L6.3 Molecular Characterization and Pre-Screening Process in Early Drug Clinical Development of PI3K-Pathway Inhibitors

Abstract

The efficacy of targeted therapies in patient populations selected on the basis of the molecular features of their tumors is shifting the current focus of treatment to biomarker-driven clinical trials. Phase 1 trials provide an arena for early hypothesis testing, evaluating target engagement and the potential predictive biomarkers. Based on preclinical data, the best-case scenario for proof-of-concept in the early development of PI3K-pathway inhibitors seems to be treating patients with PTEN loss or mutations in the PIK3CA gene. Different approaches in order to enrich phase 1 trials with patients harboring these aberrations are possible, considering the limitations of relying on retrospective analysis of tumor samples. Modern genotyping platforms are relatively inexpensive and provide results rapidly, what prevents delay from time of progression on standard therapy to enrollment in phase 1 trial with matched targeted agents. In addition to the more practical pre-screening strategy that focuses on molecular profiling of patients referred to early clinical trials, a broader approach can be performed on site with the analysis of archived tumor samples from patients with metastatic diseases known to harbor PIK3CAmutations. This latter strategy allows not-heavily pretreated patients to be enrolled in clinical trials with PI3K inhibitors.

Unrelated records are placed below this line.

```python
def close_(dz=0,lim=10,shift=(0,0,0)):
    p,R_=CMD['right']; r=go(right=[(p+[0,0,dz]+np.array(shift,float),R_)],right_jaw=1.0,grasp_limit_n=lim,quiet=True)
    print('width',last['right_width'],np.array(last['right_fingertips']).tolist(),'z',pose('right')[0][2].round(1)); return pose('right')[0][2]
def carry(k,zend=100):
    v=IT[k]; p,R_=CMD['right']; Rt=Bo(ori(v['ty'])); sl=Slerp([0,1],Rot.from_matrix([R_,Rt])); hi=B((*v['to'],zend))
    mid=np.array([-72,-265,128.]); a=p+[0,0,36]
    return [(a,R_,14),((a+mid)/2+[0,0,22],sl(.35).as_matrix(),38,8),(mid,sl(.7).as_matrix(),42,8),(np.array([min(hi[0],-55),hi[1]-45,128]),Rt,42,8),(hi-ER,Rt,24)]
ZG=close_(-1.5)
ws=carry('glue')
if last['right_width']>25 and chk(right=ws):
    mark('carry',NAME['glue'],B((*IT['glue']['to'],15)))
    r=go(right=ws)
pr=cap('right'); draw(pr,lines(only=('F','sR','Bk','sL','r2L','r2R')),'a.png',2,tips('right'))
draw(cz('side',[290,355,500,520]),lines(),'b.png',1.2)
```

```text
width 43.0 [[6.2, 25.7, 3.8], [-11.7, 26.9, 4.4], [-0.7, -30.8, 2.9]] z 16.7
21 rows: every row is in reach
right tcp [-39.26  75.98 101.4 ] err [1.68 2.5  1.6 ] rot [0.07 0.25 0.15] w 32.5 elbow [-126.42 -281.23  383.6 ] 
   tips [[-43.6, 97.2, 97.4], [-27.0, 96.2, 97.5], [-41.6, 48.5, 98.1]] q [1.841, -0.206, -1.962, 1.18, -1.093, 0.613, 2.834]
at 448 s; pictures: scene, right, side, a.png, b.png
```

Nevertheless, screening of patients that may never enter a clinical trial could take place. Furthermore, upfront molecular profiling is not covered by insurance companies or study budgets, requiring additional funding. On the other hand, the option of sending a patient's tumor sample to a central lab supported by the sponsor immediately before considering inclusion in a trial has many disadvantages, including the usual long time-frame to receive the results and define eligibility of phase 1 trial candidates and issues with the limited amount of tissue left on site for further molecular analysis. In conclusion, to potentially optimize benefit for individual patients and speed up the regulatory approval of new anticancer drugs, a biomarker-driven setting for clinical trials is the most rational approach. The different strategies of pre-screening tumors from patients eligible for early clinical trials have pros and cons, but are an impor­tant step in the drug development of PI3K pathway inhibitors.